WOLF CAMP JOURNAL ENTRY:
 

Olivia HansonEvery day at camp offers a new experience. Here we get to live with wildlife, seeing everything, not just the creepy crawly or the cute and cuddly, but the whole spectrum of life.

At 5:30 a.m. I am awakened by Chickarees tap dancing on the roof of my tent. If I move in response they're likely to give a mini jackhammer-like alarm call. Walking to the visitor center in the morning brings a wide array of critters. Grasshoppers rise out of the dust at my feet clicking their wings. The invasive Canadian Thistle that grows on the roadside swarms with orange butterflies in the sunlight. Then there are the piles of ground squirrel feces that must be swept from the visitor center entrance every morning.

All of this wildlife provides a fitting backdrop for the realities of camp life. Wolves eat meat and you know its going to be a good day when you lift a dead goat and it releases a massive blood clot onto your leg. Noxious weed control is a good land management practice that helps to restore and ecosystem, but controlling weeds on 300 acres of land with four people is next to impossible. Hours of sweating in the sun cussing at thistle and Hound's Tongue bears unsatisfying results. Educating visitors is a key responsibility of interns, and a job I very much enjoy; unfortunately a four hour shift at the visitor center can end in no visitors and a sunburn.
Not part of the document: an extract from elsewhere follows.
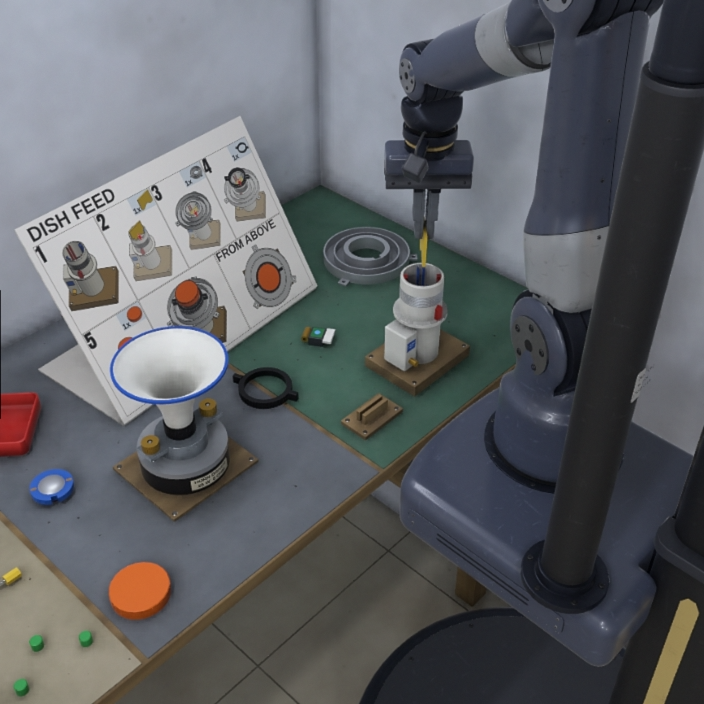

The day ends, it was likely tiring and some times unfulfilling. I fix my dinner over a propane stove and eat quickly; often bed can't come soon enough. Then, as the temperature drops, the wolves begin to howl. It is a sound almost more relaxing than a massage and it brings me back to reality. I am here for a reason, and the animals that I share a camp with make the events of the day well worth my time. And my time at camp is only too short.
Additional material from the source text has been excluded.